È stata un’altra giornata molto dura per Giorgia Meloni, alle prese anche con la grana del caso Santanchè, con la ministra del Turismo pronta alle querele e il partito che le fa quadrato attorno (secondo qualche ministro, la premier ha avuto modo di parlarle). Ma la vera irritazione resta quella scatenata dal polverone che si è alzato sul Meccanismo europeo di stabilità, il fondo alimentato dagli Stati membri della Ue (l’Italia per 14 miliardi) per far fronte alle crisi bancarie, a cui Meloni ancora di recente ha ribadito la contrarietà sostenendo che usarlo equivale a «uno stigma» sui mercati. Una tensione dovuta però anche ai distinguo e agli scivoloni (come quello dell’altroieri sul dl Lavoro) che si ripetono in Parlamento tra i partiti della maggioranza, a partire dallo “sgarbo” fattole dal Mef guidato dal leghista Giancarlo Giorgetti che a Montecitorio ha fatto recapitare un parere in cui si dice che la ratifica del Mes presenta alla fine più vantaggi che svantaggi. È una situazione tale da far sbottare la premier, riferisce più di qualcuno, «avanti così e torniamo a contarci al voto». Mentre Pd e M5s continuano a infierire sul governo «allo sbando». Di certo il rinvio del Cdm, improvviso, non contribuisce a rasserenare gli animi. Si racconta che Matteo Salvini non l’abbia presa affatto bene. Ieri doveva essere il Consiglio dei ministri dell’annunciatissima riforma del Codice della strada, che il leader della Lega si è intestato da settimane. Provvedimento che Salvini va comunque in serata a spiegare in Tv.
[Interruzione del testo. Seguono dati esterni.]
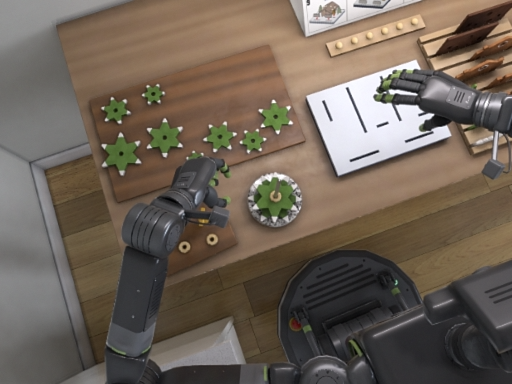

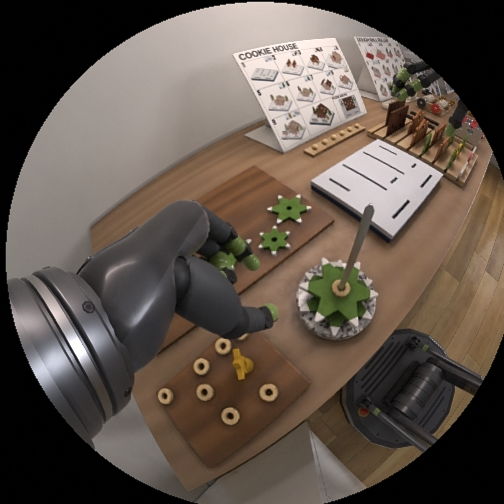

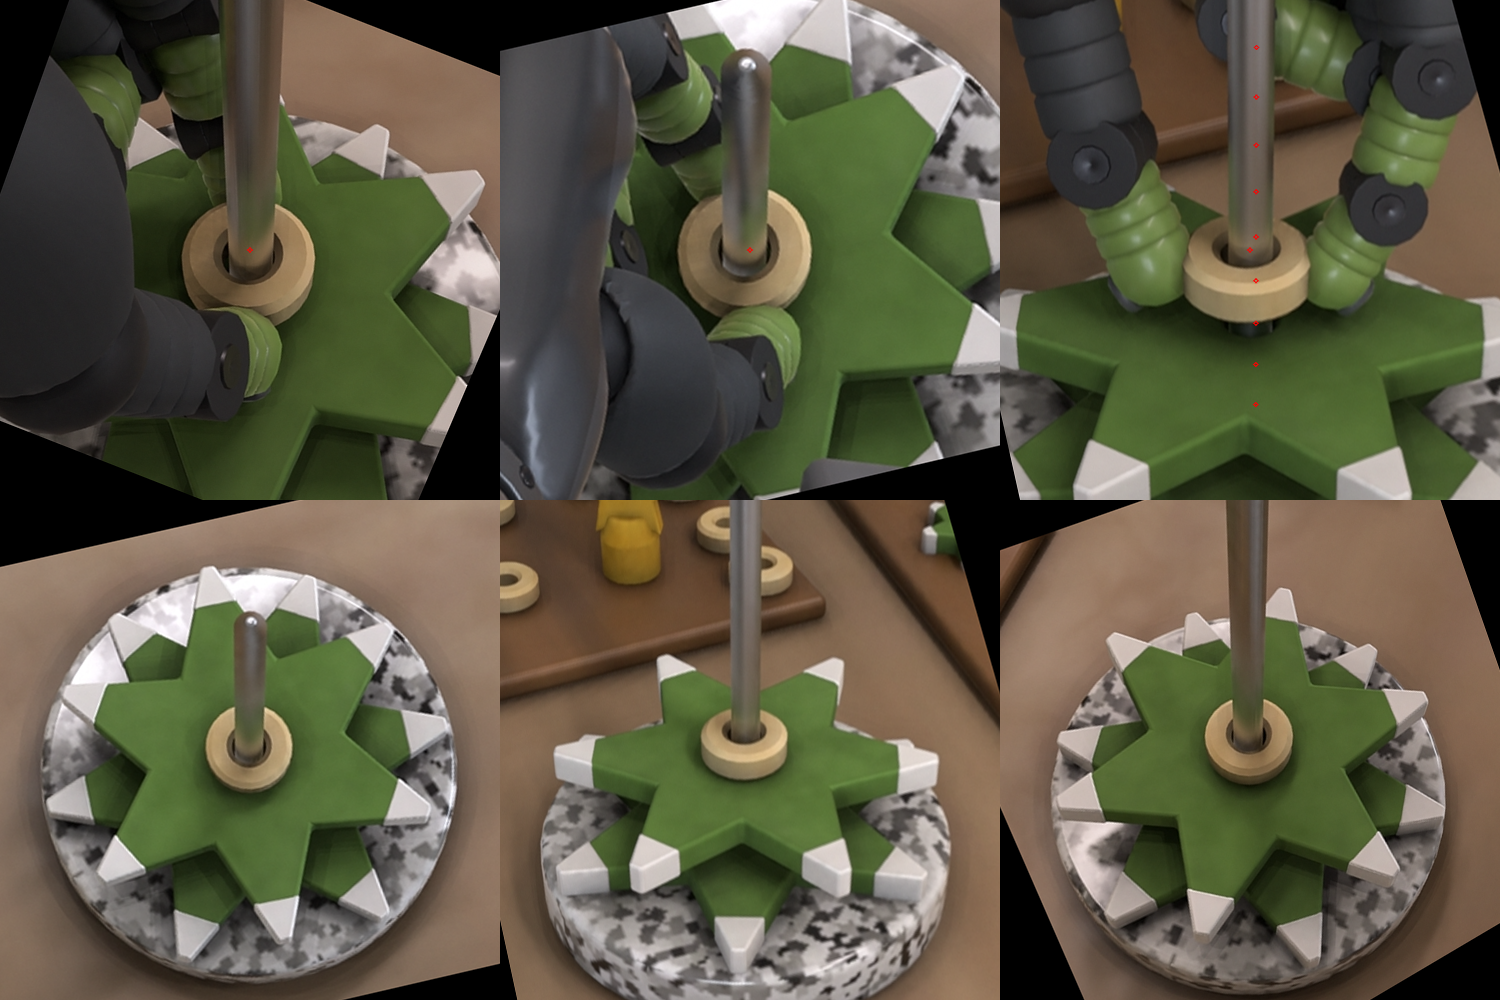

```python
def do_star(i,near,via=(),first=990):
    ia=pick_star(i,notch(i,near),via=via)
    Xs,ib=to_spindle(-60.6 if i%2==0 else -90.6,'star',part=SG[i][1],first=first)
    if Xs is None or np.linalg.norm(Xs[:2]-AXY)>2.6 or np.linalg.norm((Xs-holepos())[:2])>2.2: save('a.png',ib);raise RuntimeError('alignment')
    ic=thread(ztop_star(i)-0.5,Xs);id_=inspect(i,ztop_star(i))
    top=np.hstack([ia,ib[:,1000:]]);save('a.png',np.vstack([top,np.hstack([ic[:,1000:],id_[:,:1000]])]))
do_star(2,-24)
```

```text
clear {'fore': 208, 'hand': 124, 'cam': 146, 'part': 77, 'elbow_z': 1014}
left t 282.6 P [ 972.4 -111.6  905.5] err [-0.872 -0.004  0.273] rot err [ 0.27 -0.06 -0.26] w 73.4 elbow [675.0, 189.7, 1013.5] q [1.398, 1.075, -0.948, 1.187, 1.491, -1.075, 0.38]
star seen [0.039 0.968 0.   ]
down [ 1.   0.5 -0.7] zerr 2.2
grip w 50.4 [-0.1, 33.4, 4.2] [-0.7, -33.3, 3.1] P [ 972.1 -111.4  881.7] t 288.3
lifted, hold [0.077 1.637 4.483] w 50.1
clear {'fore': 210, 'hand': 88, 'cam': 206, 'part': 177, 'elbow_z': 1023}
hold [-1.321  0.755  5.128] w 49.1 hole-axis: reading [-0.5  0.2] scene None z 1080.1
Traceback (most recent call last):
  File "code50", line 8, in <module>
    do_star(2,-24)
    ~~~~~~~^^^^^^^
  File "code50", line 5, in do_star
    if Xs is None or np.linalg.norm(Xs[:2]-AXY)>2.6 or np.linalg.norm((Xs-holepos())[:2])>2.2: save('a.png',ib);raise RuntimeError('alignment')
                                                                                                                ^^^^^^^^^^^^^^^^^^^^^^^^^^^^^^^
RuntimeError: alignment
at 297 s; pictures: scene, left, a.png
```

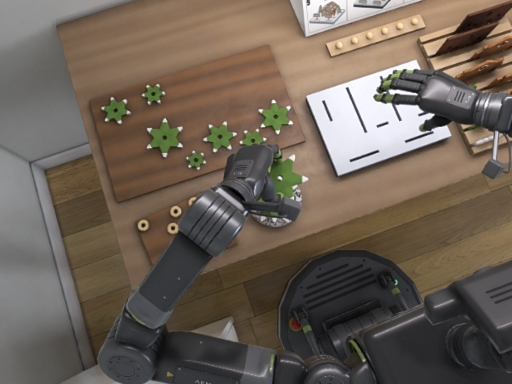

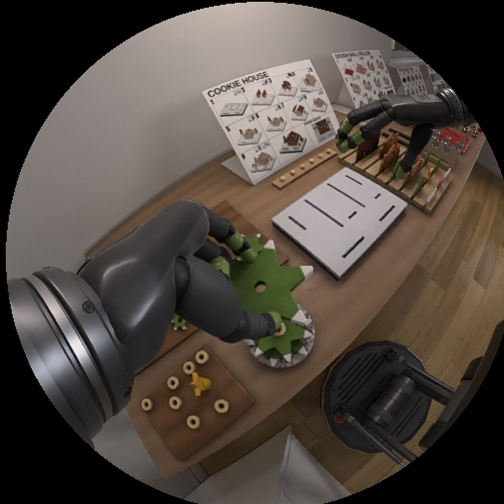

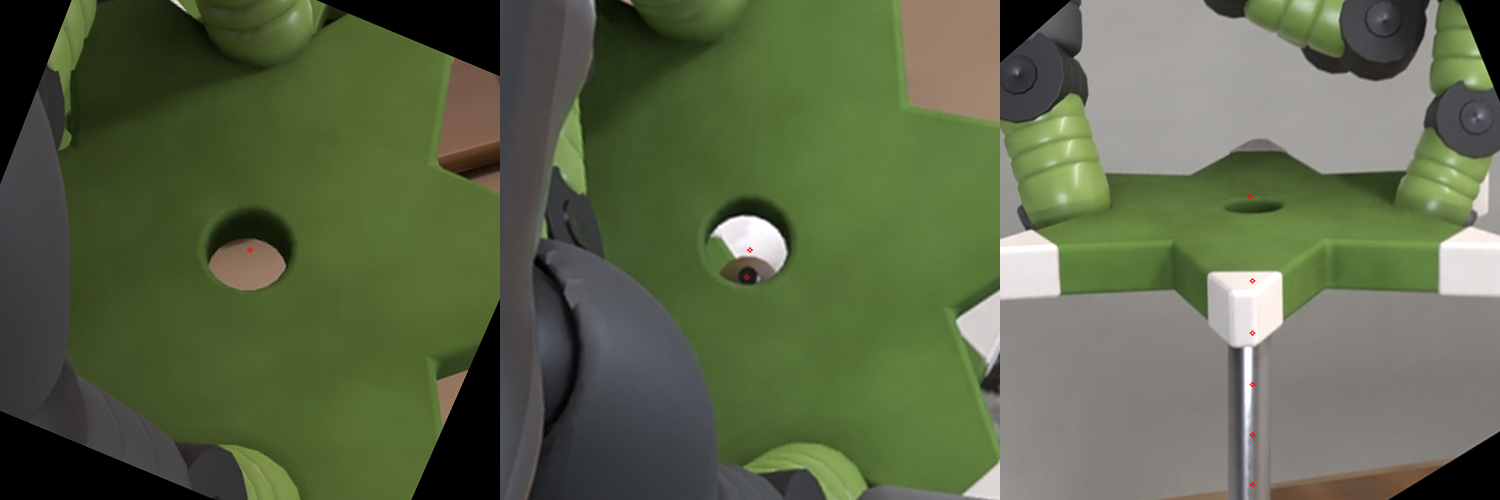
D’altronde era stata proprio la Lega di mattina a “rettificare” il suo ministro dell’Economia: «La nostra posizione è da sempre molto chiara, il Mes non va ratificato », aveva intimato Riccardo Molinari, capogruppo alla Camera. Linea ribadita a sera da Salvini stesso: «Non è uno strumento utile al Paese».

Eppure la mossa di Giorgetti e del suo capo gabinetto ha scompaginato tutto. Facendo saltare anche la nomina del commissario per la ricostruzione dopo le alluvioni in Emilia-Romagna (altro tema su cui non è la prima volta che Meloni e Salvini si trovano in disaccordo), che in molti davano in arrivo per ieri assieme al primo ok al disegno di legge quadro con le regole generali per gli interventi dopo le calamità.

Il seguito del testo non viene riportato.